Frieden, who now directs the non-profit Resolve to Save Lives, gained extensive experience overseeing responses to the H1N1 influenza, Ebola and Zika epidemics while running the CDC. But the importance of contact tracers was brought home to him many years earlier in New York City. I did post-doctoral research in 1999 comparing two epidemics of resurgent multi-drug-resistant tuberculosis (MDR-TB) - one in New York City and one in Lima, Peru. I learned that Frieden, while working in the CDC's Epidemic Intelligence Service in 1991, helped demonstrate that MDR-TB was widespread in many poor neighborhoods of New York City, a finding that spurred the mayor to replace city health officials who had ignored mounting signs of the epidemic.
Frieden was appointed to lead the city's tuberculosis division and later credited for innovative policies thar brought the deadly outbreak under control. One key initiative was the hiring and training of community health workers (who did not have professional degrees) to do outreach, track cases and administer doses of anti-TB drugs, effectively cutting the chain of contagion and drug-resistance.
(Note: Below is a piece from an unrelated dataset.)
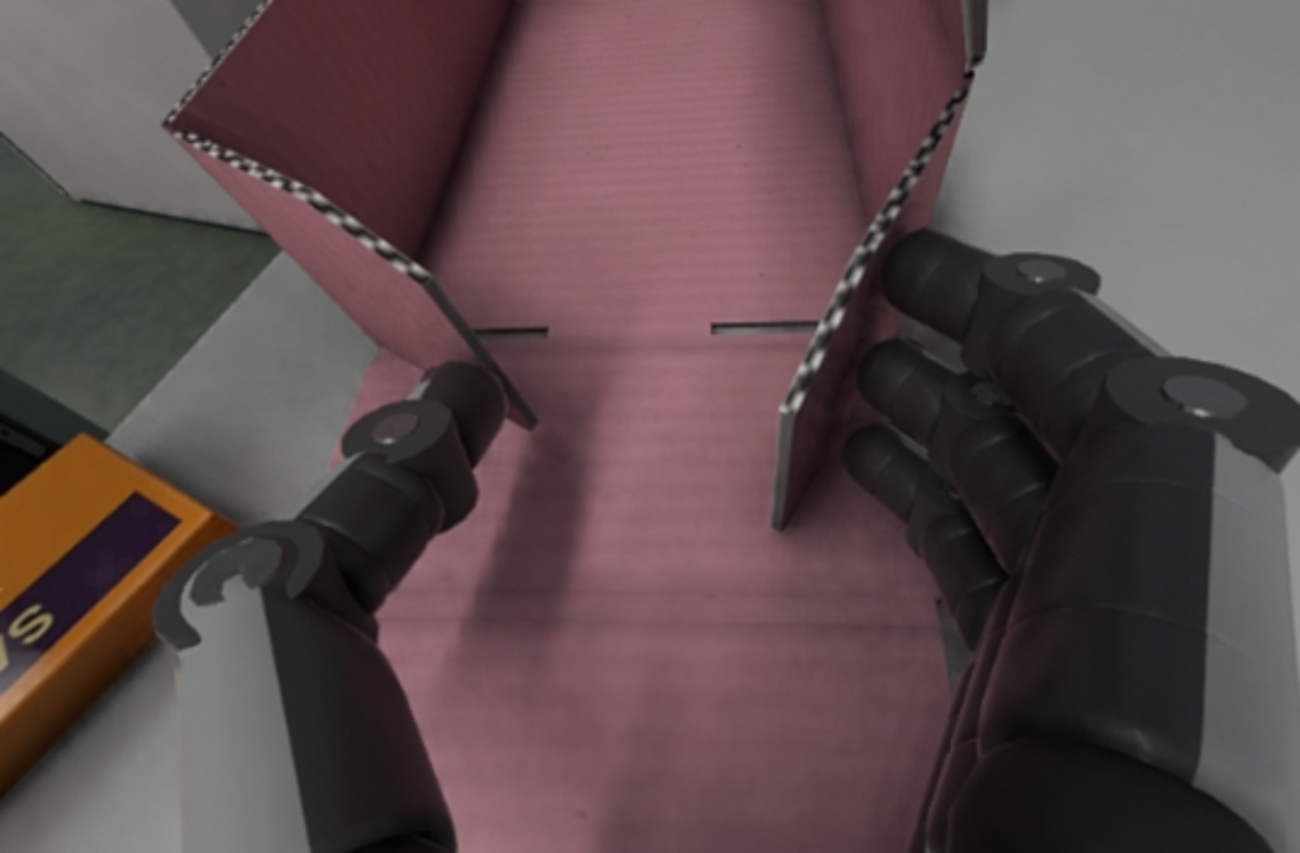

Community health workers were also the key to controlling MDR-TB in Peru. TB drug resistance was first identified in a barrio of Lima in the late 1990s by the Boston-based non-profit Partners in Health (PIH). Drs. Paul Farmer and Jim Yong Kim, who directed PIH, built a program at an urban clinic in Lima to address the deadly outbreak using a similar strategy of outreach and treatment with lay workers doing home visits and social programming with patients. In both the New York and Lima epidemics, a training staple for successful community outreach was cultural sensitivity and a willingness to establish relationships and trust with patients and their families. PIH's Peru work helped established a model for treating MDR-TB outbreaks in low-income countries.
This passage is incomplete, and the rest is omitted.